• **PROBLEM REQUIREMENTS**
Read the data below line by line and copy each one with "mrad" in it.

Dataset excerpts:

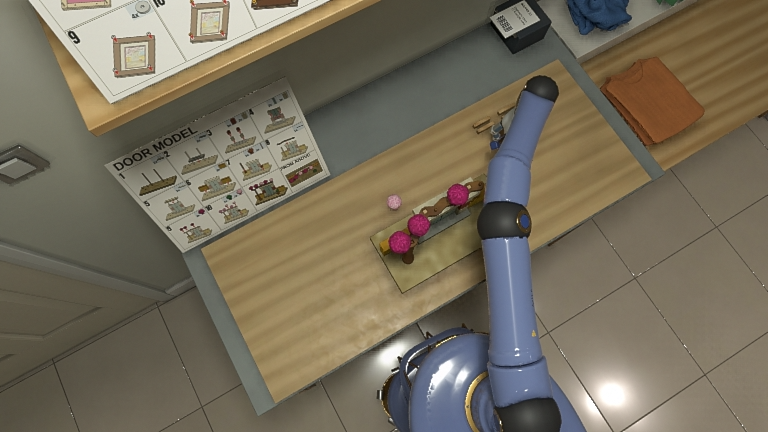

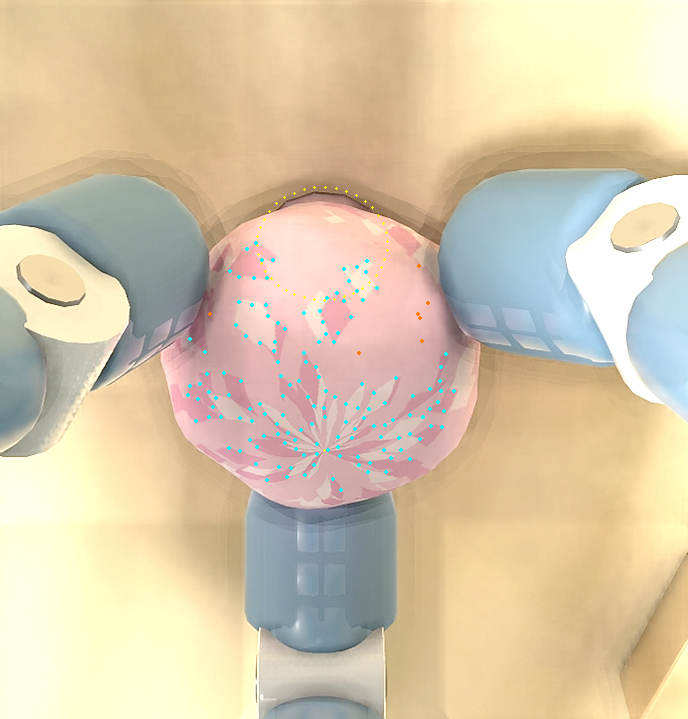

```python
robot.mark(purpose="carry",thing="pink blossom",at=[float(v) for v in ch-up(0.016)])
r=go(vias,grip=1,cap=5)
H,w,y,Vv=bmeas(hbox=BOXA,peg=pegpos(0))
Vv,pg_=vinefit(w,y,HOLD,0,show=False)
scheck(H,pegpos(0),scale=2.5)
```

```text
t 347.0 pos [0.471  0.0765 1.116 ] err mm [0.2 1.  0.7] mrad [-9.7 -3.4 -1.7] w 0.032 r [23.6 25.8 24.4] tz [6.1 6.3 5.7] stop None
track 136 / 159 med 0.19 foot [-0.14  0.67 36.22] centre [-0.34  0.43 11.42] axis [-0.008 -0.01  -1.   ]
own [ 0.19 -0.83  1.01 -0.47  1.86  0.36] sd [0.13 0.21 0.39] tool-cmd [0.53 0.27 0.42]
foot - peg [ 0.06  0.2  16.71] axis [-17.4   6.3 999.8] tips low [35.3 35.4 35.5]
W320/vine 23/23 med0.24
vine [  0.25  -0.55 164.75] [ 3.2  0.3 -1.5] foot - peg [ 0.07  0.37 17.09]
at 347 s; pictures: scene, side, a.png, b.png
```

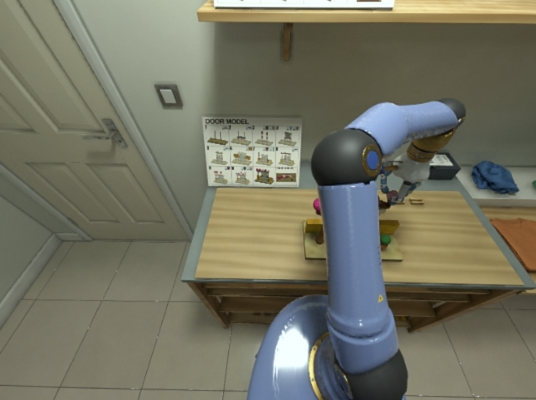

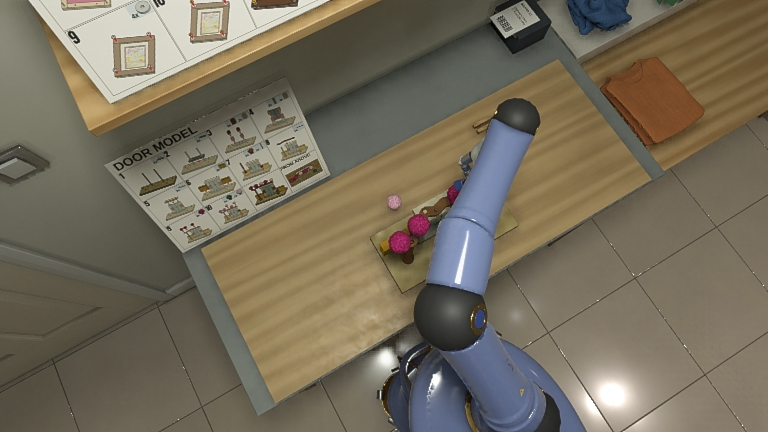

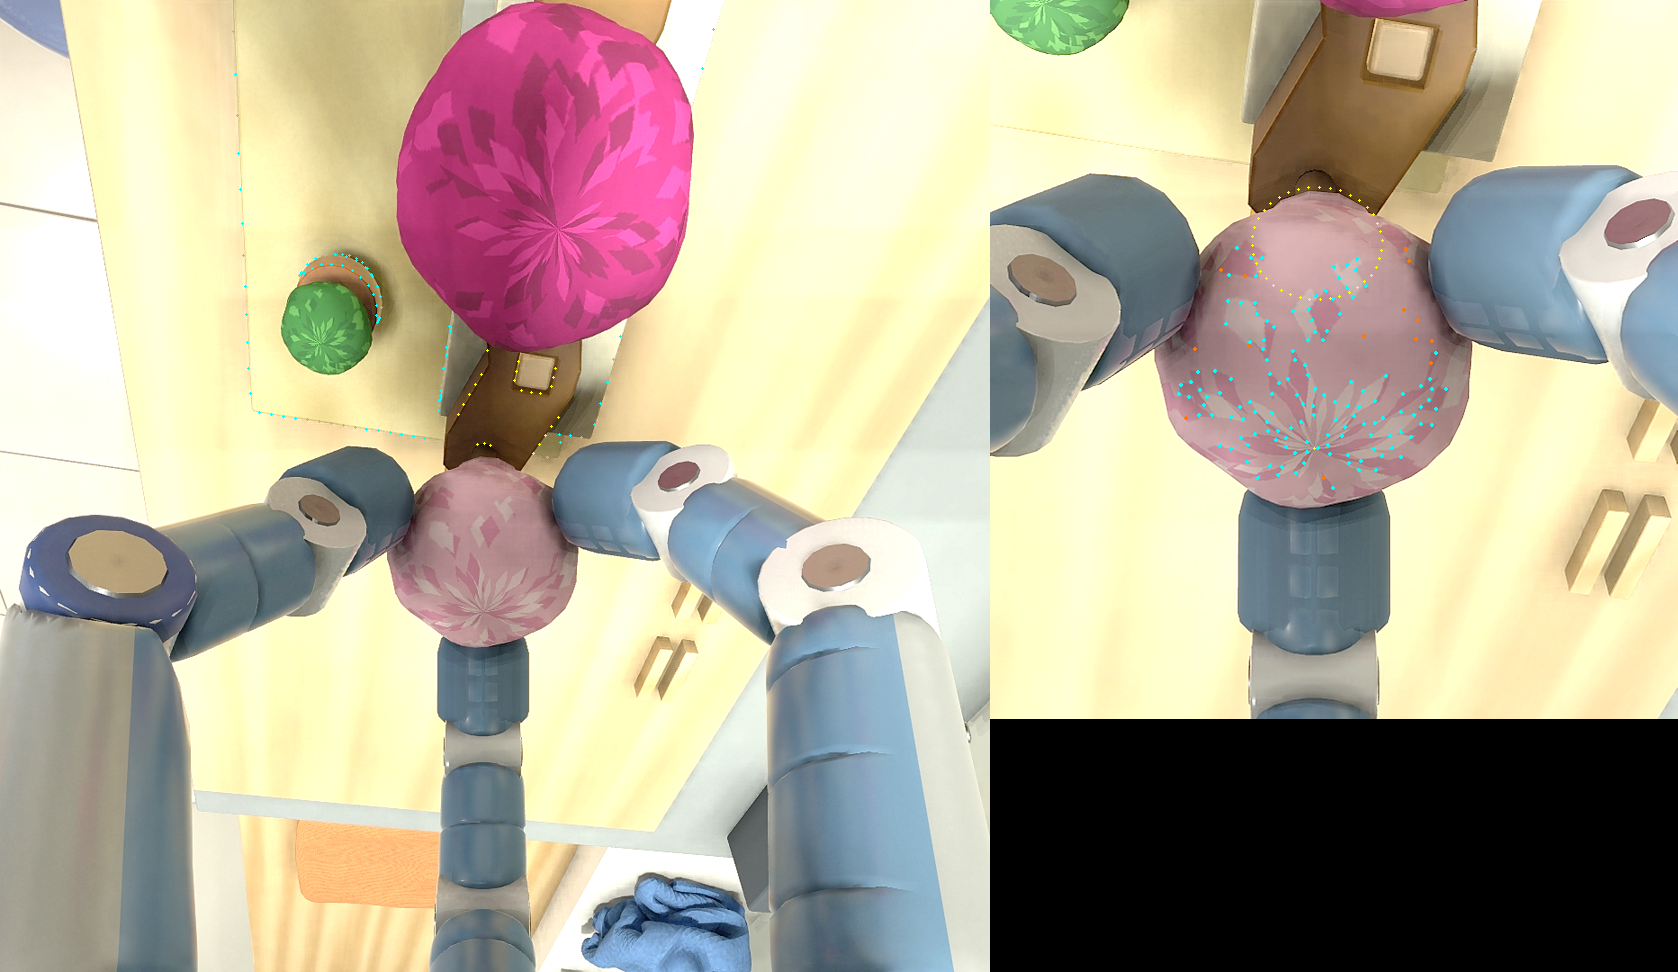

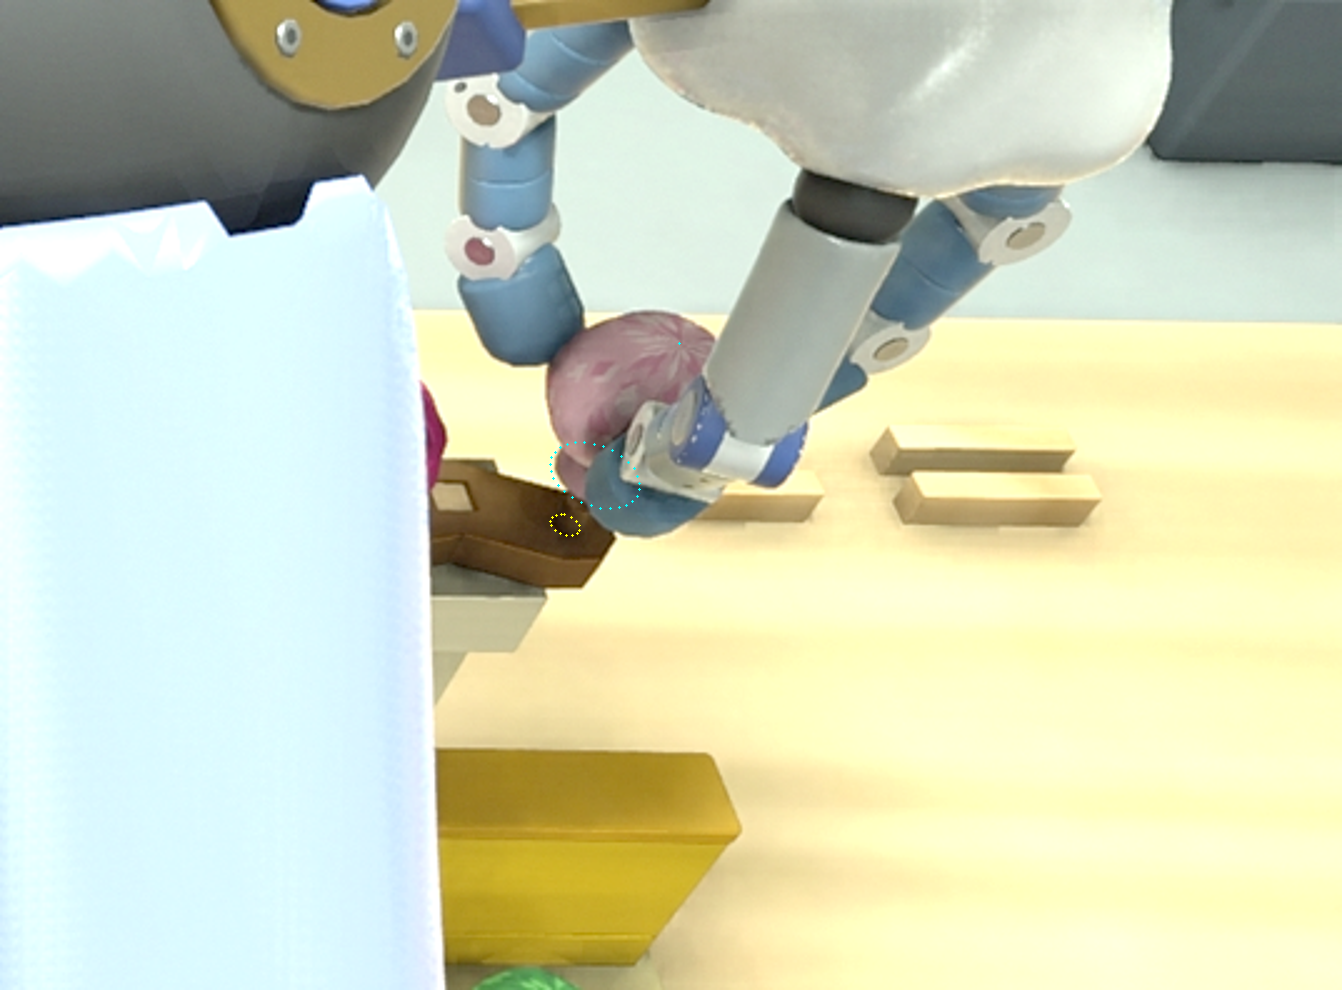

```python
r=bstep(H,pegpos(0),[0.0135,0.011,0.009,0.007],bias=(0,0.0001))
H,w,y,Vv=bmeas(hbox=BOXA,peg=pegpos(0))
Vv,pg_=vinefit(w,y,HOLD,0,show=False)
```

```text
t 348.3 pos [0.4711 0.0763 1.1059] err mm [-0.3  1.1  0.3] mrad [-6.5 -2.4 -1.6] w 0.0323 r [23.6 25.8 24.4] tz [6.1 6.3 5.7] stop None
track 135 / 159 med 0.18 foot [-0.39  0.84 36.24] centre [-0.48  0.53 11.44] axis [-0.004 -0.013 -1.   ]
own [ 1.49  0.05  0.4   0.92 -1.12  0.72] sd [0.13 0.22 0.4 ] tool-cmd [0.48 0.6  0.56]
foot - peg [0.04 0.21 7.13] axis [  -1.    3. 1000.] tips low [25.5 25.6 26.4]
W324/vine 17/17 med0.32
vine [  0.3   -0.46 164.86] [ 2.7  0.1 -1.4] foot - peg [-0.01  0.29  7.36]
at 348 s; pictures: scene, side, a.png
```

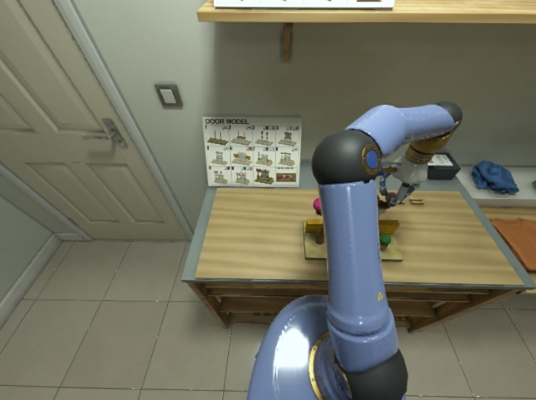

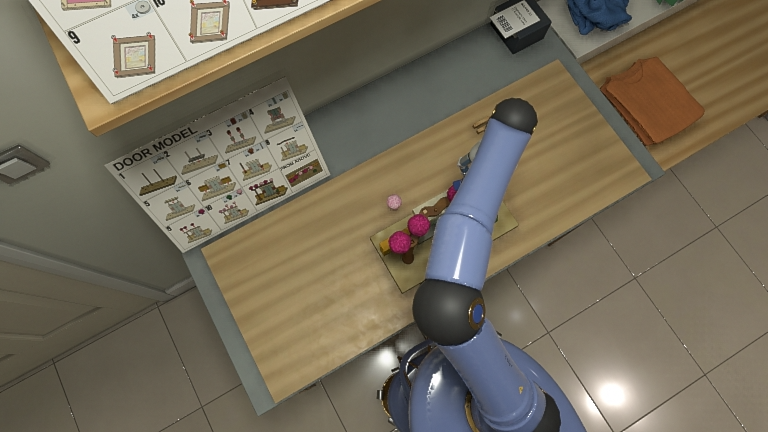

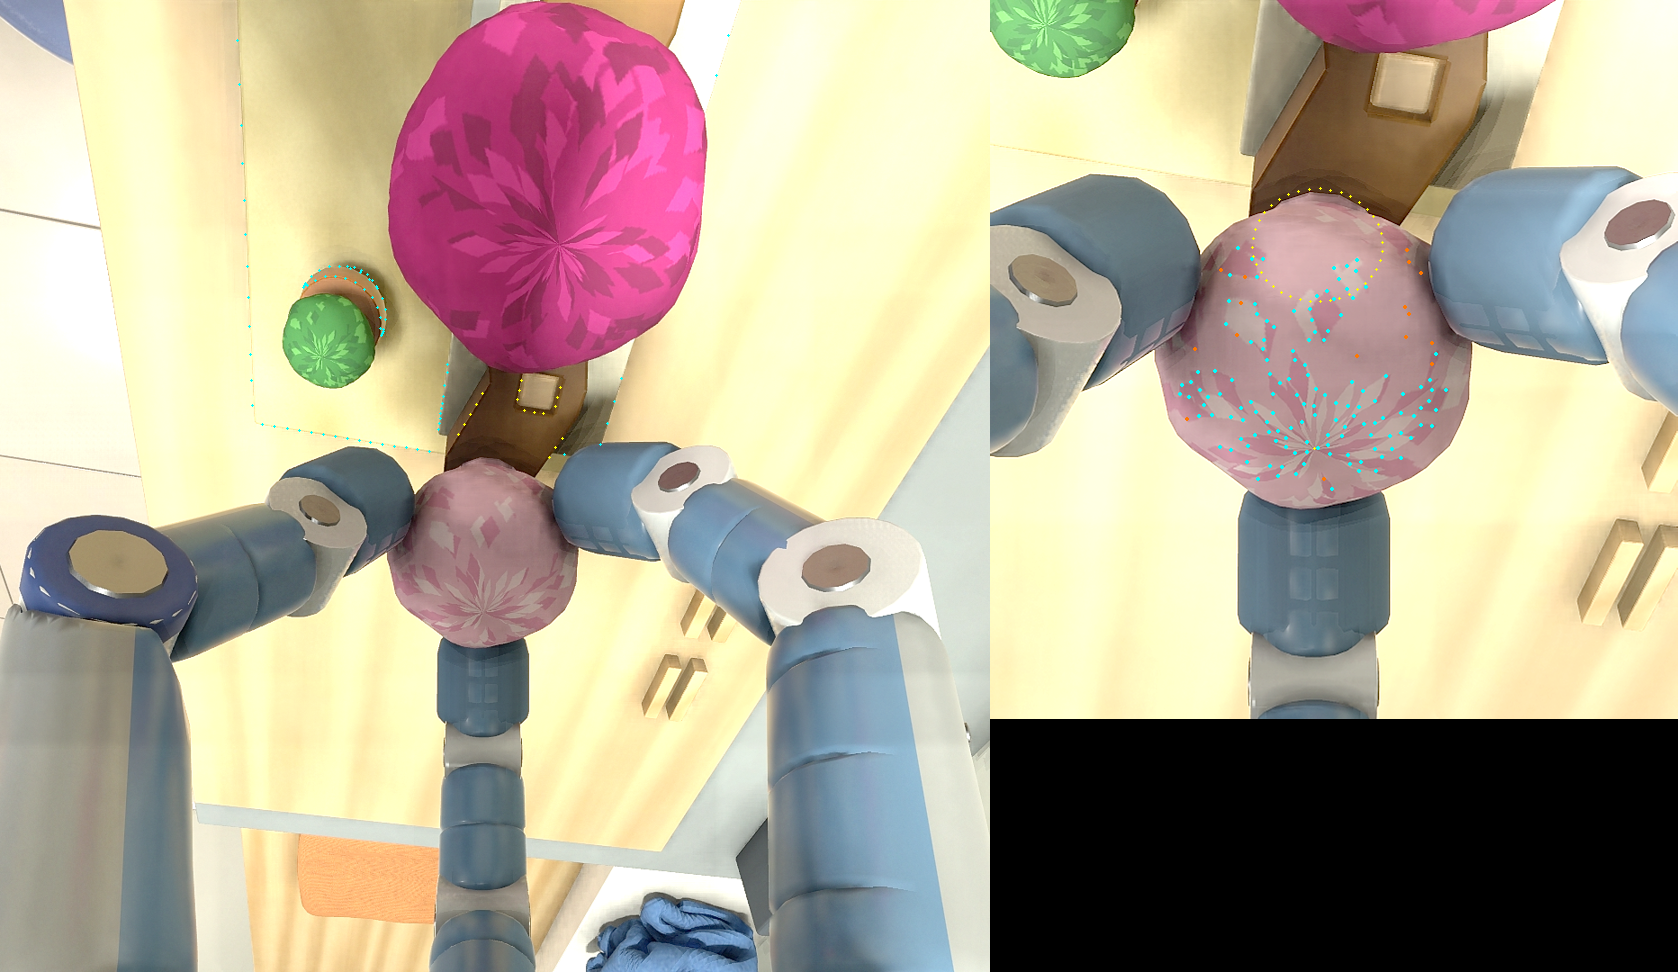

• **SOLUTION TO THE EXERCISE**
t 347.0 pos [0.471  0.0765 1.116 ] err mm [0.2 1.  0.7] mrad [-9.7 -3.4 -1.7] w 0.032 r [23.6 25.8 24.4] tz [6.1 6.3 5.7] stop None
t 348.3 pos [0.4711 0.0763 1.1059] err mm [-0.3  1.1  0.3] mrad [-6.5 -2.4 -1.6] w 0.0323 r [23.6 25.8 24.4] tz [6.1 6.3 5.7] stop None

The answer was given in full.